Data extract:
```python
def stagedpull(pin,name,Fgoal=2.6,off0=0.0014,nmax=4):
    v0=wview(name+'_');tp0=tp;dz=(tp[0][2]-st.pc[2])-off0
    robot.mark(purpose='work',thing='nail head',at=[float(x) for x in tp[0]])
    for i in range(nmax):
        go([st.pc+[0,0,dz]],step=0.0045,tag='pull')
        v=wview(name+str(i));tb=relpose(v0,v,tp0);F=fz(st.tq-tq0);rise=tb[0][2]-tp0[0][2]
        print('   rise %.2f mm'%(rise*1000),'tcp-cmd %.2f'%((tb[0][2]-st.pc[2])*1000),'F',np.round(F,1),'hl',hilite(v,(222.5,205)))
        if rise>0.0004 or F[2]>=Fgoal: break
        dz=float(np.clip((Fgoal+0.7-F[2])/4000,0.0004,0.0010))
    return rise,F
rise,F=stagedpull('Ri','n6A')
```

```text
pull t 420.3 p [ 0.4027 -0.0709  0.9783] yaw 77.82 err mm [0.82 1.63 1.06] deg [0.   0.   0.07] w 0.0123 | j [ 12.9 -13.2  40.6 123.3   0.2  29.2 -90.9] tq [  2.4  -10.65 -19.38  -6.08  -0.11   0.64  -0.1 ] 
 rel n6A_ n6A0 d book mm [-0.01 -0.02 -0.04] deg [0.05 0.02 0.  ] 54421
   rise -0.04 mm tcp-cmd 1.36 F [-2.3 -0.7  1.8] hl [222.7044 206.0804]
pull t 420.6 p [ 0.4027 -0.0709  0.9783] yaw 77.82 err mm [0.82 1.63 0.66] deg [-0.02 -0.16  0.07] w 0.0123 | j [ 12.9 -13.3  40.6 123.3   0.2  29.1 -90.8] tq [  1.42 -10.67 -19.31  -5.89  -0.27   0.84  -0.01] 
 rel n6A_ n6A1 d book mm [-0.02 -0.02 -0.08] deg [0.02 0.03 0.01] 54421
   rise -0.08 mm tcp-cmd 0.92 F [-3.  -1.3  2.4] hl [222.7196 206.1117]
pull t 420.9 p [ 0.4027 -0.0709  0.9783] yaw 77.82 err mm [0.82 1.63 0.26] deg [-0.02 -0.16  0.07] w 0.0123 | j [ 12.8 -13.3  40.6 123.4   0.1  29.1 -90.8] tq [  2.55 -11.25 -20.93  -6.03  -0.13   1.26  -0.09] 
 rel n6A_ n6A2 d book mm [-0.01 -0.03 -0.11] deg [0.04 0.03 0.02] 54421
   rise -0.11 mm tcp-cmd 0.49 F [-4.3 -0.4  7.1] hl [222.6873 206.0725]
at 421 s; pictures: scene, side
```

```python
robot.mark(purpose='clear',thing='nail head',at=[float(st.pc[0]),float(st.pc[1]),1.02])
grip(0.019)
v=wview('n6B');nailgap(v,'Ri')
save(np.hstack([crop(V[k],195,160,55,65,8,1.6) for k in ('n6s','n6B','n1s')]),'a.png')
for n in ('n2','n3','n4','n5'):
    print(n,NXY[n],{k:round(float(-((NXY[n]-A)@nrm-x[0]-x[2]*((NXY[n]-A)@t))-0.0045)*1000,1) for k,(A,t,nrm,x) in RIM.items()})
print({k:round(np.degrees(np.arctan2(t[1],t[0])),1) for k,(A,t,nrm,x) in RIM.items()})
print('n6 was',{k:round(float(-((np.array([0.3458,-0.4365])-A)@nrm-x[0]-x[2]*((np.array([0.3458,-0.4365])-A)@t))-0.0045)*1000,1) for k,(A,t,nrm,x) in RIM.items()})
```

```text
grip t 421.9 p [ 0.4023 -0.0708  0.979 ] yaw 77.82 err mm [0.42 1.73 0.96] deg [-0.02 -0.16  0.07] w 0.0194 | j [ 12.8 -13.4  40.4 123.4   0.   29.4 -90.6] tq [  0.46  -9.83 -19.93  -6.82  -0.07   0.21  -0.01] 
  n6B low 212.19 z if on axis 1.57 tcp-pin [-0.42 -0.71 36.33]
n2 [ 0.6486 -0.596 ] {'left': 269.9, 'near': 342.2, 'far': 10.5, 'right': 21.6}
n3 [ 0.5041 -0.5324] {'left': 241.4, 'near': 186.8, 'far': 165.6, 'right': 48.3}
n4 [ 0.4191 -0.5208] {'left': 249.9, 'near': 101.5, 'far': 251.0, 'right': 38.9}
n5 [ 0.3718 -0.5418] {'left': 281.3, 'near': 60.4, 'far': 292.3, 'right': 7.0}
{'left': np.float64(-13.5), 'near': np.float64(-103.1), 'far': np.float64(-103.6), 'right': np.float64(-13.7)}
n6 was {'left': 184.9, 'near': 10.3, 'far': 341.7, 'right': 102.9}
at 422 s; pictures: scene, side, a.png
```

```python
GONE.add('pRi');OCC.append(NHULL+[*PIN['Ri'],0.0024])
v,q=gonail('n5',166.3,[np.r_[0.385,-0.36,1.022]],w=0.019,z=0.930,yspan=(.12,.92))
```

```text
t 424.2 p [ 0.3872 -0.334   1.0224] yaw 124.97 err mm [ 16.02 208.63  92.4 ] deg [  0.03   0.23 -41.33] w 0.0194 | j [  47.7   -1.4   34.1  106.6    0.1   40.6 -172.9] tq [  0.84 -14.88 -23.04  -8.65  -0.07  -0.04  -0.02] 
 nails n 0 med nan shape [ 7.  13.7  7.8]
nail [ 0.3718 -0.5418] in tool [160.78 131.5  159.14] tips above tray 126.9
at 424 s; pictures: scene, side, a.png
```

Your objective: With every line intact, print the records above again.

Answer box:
```python
def stagedpull(pin,name,Fgoal=2.6,off0=0.0014,nmax=4):
    v0=wview(name+'_');tp0=tp;dz=(tp[0][2]-st.pc[2])-off0
    robot.mark(purpose='work',thing='nail head',at=[float(x) for x in tp[0]])
    for i in range(nmax):
        go([st.pc+[0,0,dz]],step=0.0045,tag='pull')
        v=wview(name+str(i));tb=relpose(v0,v,tp0);F=fz(st.tq-tq0);rise=tb[0][2]-tp0[0][2]
        print('   rise %.2f mm'%(rise*1000),'tcp-cmd %.2f'%((tb[0][2]-st.pc[2])*1000),'F',np.round(F,1),'hl',hilite(v,(222.5,205)))
        if rise>0.0004 or F[2]>=Fgoal: break
        dz=float(np.clip((Fgoal+0.7-F[2])/4000,0.0004,0.0010))
    return rise,F
rise,F=stagedpull('Ri','n6A')
```

```text
pull t 420.3 p [ 0.4027 -0.0709  0.9783] yaw 77.82 err mm [0.82 1.63 1.06] deg [0.   0.   0.07] w 0.0123 | j [ 12.9 -13.2  40.6 123.3   0.2  29.2 -90.9] tq [  2.4  -10.65 -19.38  -6.08  -0.11   0.64  -0.1 ] 
 rel n6A_ n6A0 d book mm [-0.01 -0.02 -0.04] deg [0.05 0.02 0.  ] 54421
   rise -0.04 mm tcp-cmd 1.36 F [-2.3 -0.7  1.8] hl [222.7044 206.0804]
pull t 420.6 p [ 0.4027 -0.0709  0.9783] yaw 77.82 err mm [0.82 1.63 0.66] deg [-0.02 -0.16  0.07] w 0.0123 | j [ 12.9 -13.3  40.6 123.3   0.2  29.1 -90.8] tq [  1.42 -10.67 -19.31  -5.89  -0.27   0.84  -0.01] 
 rel n6A_ n6A1 d book mm [-0.02 -0.02 -0.08] deg [0.02 0.03 0.01] 54421
   rise -0.08 mm tcp-cmd 0.92 F [-3.  -1.3  2.4] hl [222.7196 206.1117]
pull t 420.9 p [ 0.4027 -0.0709  0.9783] yaw 77.82 err mm [0.82 1.63 0.26] deg [-0.02 -0.16  0.07] w 0.0123 | j [ 12.8 -13.3  40.6 123.4   0.1  29.1 -90.8] tq [  2.55 -11.25 -20.93  -6.03  -0.13   1.26  -0.09] 
 rel n6A_ n6A2 d book mm [-0.01 -0.03 -0.11] deg [0.04 0.03 0.02] 54421
   rise -0.11 mm tcp-cmd 0.49 F [-4.3 -0.4  7.1] hl [222.6873 206.0725]
at 421 s; pictures: scene, side
```

```python
robot.mark(purpose='clear',thing='nail head',at=[float(st.pc[0]),float(st.pc[1]),1.02])
grip(0.019)
v=wview('n6B');nailgap(v,'Ri')
save(np.hstack([crop(V[k],195,160,55,65,8,1.6) for k in ('n6s','n6B','n1s')]),'a.png')
for n in ('n2','n3','n4','n5'):
    print(n,NXY[n],{k:round(float(-((NXY[n]-A)@nrm-x[0]-x[2]*((NXY[n]-A)@t))-0.0045)*1000,1) for k,(A,t,nrm,x) in RIM.items()})
print({k:round(np.degrees(np.arctan2(t[1],t[0])),1) for k,(A,t,nrm,x) in RIM.items()})
print('n6 was',{k:round(float(-((np.array([0.3458,-0.4365])-A)@nrm-x[0]-x[2]*((np.array([0.3458,-0.4365])-A)@t))-0.0045)*1000,1) for k,(A,t,nrm,x) in RIM.items()})
```

```text
grip t 421.9 p [ 0.4023 -0.0708  0.979 ] yaw 77.82 err mm [0.42 1.73 0.96] deg [-0.02 -0.16  0.07] w 0.0194 | j [ 12.8 -13.4  40.4 123.4   0.   29.4 -90.6] tq [  0.46  -9.83 -19.93  -6.82  -0.07   0.21  -0.01] 
  n6B low 212.19 z if on axis 1.57 tcp-pin [-0.42 -0.71 36.33]
n2 [ 0.6486 -0.596 ] {'left': 269.9, 'near': 342.2, 'far': 10.5, 'right': 21.6}
n3 [ 0.5041 -0.5324] {'left': 241.4, 'near': 186.8, 'far': 165.6, 'right': 48.3}
n4 [ 0.4191 -0.5208] {'left': 249.9, 'near': 101.5, 'far': 251.0, 'right': 38.9}
n5 [ 0.3718 -0.5418] {'left': 281.3, 'near': 60.4, 'far': 292.3, 'right': 7.0}
{'left': np.float64(-13.5), 'near': np.float64(-103.1), 'far': np.float64(-103.6), 'right': np.float64(-13.7)}
n6 was {'left': 184.9, 'near': 10.3, 'far': 341.7, 'right': 102.9}
at 422 s; pictures: scene, side, a.png
```

```python
GONE.add('pRi');OCC.append(NHULL+[*PIN['Ri'],0.0024])
v,q=gonail('n5',166.3,[np.r_[0.385,-0.36,1.022]],w=0.019,z=0.930,yspan=(.12,.92))
```

```text
t 424.2 p [ 0.3872 -0.334   1.0224] yaw 124.97 err mm [ 16.02 208.63  92.4 ] deg [  0.03   0.23 -41.33] w 0.0194 | j [  47.7   -1.4   34.1  106.6    0.1   40.6 -172.9] tq [  0.84 -14.88 -23.04  -8.65  -0.07  -0.04  -0.02] 
 nails n 0 med nan shape [ 7.  13.7  7.8]
nail [ 0.3718 -0.5418] in tool [160.78 131.5  159.14] tips above tray 126.9
at 424 s; pictures: scene, side, a.png
```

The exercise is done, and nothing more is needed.